From: "glen herrmannsfeldt" <[email protected]> Sent: Tuesday, 30 August 2011 6:14 PM
The book "Computer Architecture: Concepts and Evolution" by Blaauw and Brooks has many descriptions on how instructions got to be the way they did. The book covers a wide variety of machines, though S/360 is a favorite example. (Blaauw was the main designer of S/360, so it isn't so surprising.) There is a small description of EDIT in section 5.1.3. They trace back to "Store for Print" on the 702. Then explain that EDIT
The instruction is ED, not EDIT,; its companion is EDMK.
is rarely used by COBOL or Fortran for print conversions,
That's probably because the instruction was optional on the small early models of S/360 and the software was written to use basic instructions. Nevertheless, there's no reason for not using it, because the small machines that didn't have those instructions have long since passed to computer heaven. That said, I understand that IBM 360 compilers didn't use TRT, which IIRC was a standard instruction.
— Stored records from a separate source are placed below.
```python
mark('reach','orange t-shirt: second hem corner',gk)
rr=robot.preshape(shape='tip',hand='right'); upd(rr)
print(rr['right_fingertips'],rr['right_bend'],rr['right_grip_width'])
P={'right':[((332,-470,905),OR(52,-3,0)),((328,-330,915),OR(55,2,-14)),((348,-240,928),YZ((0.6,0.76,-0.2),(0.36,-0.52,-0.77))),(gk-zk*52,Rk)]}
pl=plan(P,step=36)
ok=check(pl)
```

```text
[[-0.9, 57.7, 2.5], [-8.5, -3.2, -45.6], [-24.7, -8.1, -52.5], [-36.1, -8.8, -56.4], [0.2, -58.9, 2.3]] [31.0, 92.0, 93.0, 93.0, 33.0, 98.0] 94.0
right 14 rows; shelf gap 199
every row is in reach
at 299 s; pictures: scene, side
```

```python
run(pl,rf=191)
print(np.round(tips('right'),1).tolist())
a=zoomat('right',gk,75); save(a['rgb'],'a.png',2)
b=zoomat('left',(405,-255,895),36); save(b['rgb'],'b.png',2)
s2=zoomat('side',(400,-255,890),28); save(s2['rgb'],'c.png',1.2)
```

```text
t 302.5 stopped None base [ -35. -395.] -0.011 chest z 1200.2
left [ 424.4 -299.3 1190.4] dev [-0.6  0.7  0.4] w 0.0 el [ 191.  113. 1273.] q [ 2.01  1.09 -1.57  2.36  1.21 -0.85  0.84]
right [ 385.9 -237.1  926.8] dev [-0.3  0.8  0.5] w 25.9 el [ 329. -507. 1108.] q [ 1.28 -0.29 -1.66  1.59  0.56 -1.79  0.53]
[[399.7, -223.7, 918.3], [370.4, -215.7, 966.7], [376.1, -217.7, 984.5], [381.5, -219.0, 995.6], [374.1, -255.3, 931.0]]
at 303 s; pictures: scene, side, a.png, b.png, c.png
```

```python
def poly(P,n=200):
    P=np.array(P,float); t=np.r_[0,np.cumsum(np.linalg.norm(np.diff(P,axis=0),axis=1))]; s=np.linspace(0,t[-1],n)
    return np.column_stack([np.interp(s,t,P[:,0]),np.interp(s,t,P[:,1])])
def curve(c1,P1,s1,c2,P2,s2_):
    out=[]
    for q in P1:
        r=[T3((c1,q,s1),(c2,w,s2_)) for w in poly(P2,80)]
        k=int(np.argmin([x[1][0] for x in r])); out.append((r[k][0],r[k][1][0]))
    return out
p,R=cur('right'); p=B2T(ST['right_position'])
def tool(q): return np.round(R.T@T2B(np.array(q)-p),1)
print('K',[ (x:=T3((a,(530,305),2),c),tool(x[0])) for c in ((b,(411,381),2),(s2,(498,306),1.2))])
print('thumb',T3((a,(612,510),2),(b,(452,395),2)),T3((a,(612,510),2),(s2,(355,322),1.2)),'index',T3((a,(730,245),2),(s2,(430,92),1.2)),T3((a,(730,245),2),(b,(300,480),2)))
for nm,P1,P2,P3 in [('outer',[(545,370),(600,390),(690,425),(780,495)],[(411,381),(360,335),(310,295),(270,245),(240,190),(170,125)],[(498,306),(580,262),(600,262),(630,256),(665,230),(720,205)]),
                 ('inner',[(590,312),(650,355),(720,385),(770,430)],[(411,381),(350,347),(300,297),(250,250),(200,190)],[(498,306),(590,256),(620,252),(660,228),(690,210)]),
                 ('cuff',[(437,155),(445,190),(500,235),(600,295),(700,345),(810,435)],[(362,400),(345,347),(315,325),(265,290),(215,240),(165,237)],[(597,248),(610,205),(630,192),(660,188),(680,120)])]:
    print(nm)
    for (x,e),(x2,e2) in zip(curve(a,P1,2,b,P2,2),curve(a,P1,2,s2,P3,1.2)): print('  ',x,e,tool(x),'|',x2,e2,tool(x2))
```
BTW, EDMK was used for all decimal output in the optimising XPL compiler.
and that it is best that it should be left out of instruction sets.
A bad recommendation, because so much is done by ED and EDMK, and with little effort and even less overhead compared with alternatives.
If you like asking questions like that, especially for a variety of different machines, you should get the book.
I wouldn't bother, if that is the level of its advice.